Like an oscilloscope, the spectrum analyzer uses a CRT (or a computer display mimicking a CRT) to display a plot of the signal. Unlike an oscilloscope, this plot is amplitude over *frequency* rather than amplitude over *time*. In essence, a frequency analyzer gives the operator a Bode plot of the signal: something an engineer might call a *frequency-domain* rather than a *time-domain* analysis.

The term “domain” is mathematical: a sophisticated word to describe the horizontal axis of a graph. Thus, an oscilloscope’s plot of amplitude (vertical) over time (horizontal) is a “time-domain” analysis, whereas a spectrum analyzer’s plot of amplitude (vertical) over frequency (horizontal) is a “frequency-domain” analysis. When we use SPICE to plot signal amplitude (either voltage or current amplitude) over a range of frequencies, we are performing *frequency-domain* analysis.

Please take note of how the Fourier analysis from the last SPICE simulation isn’t “perfect.” Ideally, the amplitudes of all the even harmonics should be absolutely zero, and so should the DC component. Again, this is not so much a quirk of SPICE as it is a property of waveforms in general. A waveform of infinite duration (infinite number of cycles) can be analyzed with absolute precision, but the less cycles available to the computer for analysis, the less precise the analysis. It is only when we have an equation describing a waveform in its entirety that Fourier analysis can reduce it to a definite series of sinusoidal waveforms. The fewer times that a wave cycles, the less certain its frequency is. Taking this concept to its logical extreme, a short pulse—a waveform that doesn’t even complete a cycle—actually *has no frequency*, but rather acts as an infinite range of frequencies. This principle is common to *all* wave-based phenomena, not just AC voltages and currents.
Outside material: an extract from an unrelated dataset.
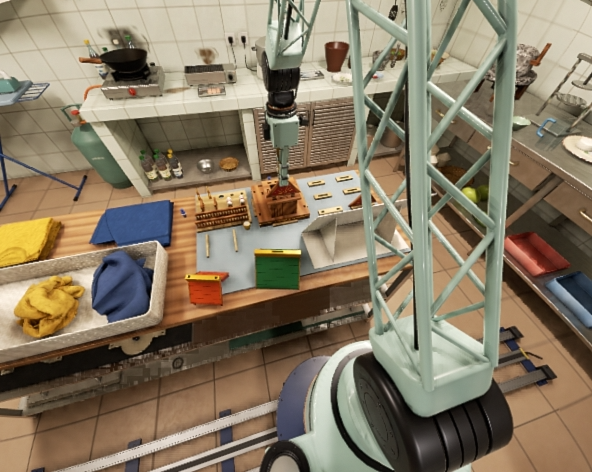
Suffice it to say that the number of cycles and the certainty of a waveform’s frequency component(s) are directly related. We could improve the precision of our analysis here by letting the wave oscillate on and on for many cycles, and the result would be a spectrum analysis more consistent with the ideal. In the following analysis, I’ve omitted the waveform plot for brevity’s sake—its just a really long square wave:

*Improved fourier analysis.*

Notice how this analysis (Figure above) shows less of a DC component voltage and lower amplitudes for each of the even harmonic frequency sine waves, all because we let the computer sample more cycles of the wave. Again, the imprecision of the first analysis is not so much a flaw in SPICE as it is a fundamental property of waves and of signal analysis.

## Review

- Square waves are equivalent to a sine wave at the same (fundamental) frequency added to an infinite series of odd-multiple sine-wave harmonics at decreasing amplitudes.
- Computer algorithms exist which are able to sample waveshapes and determine their constituent sinusoidal components. The
*Fourier Transform*algorithm (particularly the*Fast Fourier Transform*, or*FFT*) is commonly used in computer circuit simulation programs such as SPICE and in electronic metering equipment for determining power quality.